Description of problem: thai-scalable-waree-fonts is the current default font for Thai in Fedora (or should be) but it is missing a .conf file, so actually it is not used but instead Google Droid Sans Thai is used. Version-Release number of selected component (if applicable): thai-scalable-waree-fonts-0.6.5-3.fc30 How reproducible: 100% Steps to Reproduce: 1. fc-match :lang=th Actual results: DroidSansThai.ttf: "Droid Sans" "Regular" Expected results: Waree.ttf
FEDORA-2019-96efa391f7 has been submitted as an update to Fedora 30. https://bodhi.fedoraproject.org/updates/FEDORA-2019-96efa391f7
thai-scalable-fonts-0.6.5-4.fc30 has been pushed to the Fedora 30 testing repository. If problems still persist, please make note of it in this bug report. See https://fedoraproject.org/wiki/QA:Updates_Testing for instructions on how to install test updates.
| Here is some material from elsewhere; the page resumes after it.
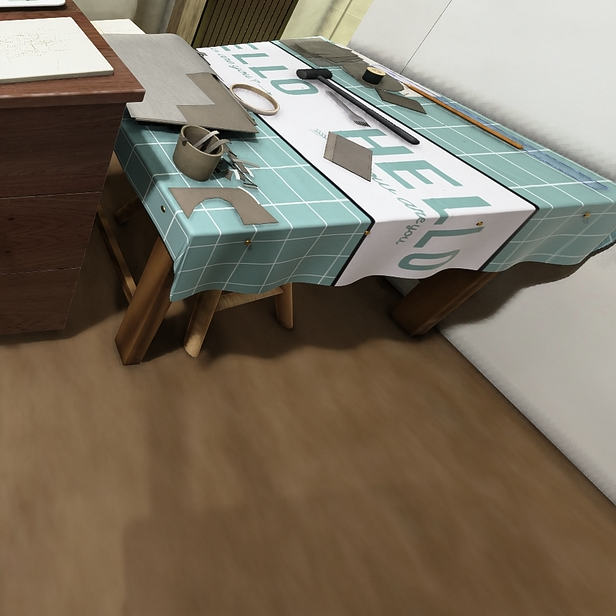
You can provide feedback for this update here: https://bodhi.fedoraproject.org/updates/FEDORA-2019-96efa391f7
Assigning one typeface to multiple aliases is basically wrong. particularly sans-serif and serif is different one. apparently Waree font looks like sans-serif. we should have different one for serif.
Okay, I updated the build to use Waree for sans-serif and Norasi for serif.
thai-scalable-fonts-0.6.5-5.fc30 has been pushed to the Fedora 30 testing repository. If problems still persist, please make note of it in this bug report. See https://fedoraproject.org/wiki/QA:Updates_Testing for instructions on how to install test updates. You can provide feedback for this update here: https://bodhi.fedoraproject.org/updates/FEDORA-2019-96efa391f7
thai-scalable-fonts-0.6.5-5.fc30 has been pushed to the Fedora 30 stable repository. If problems still persist, please make note of it in this bug report.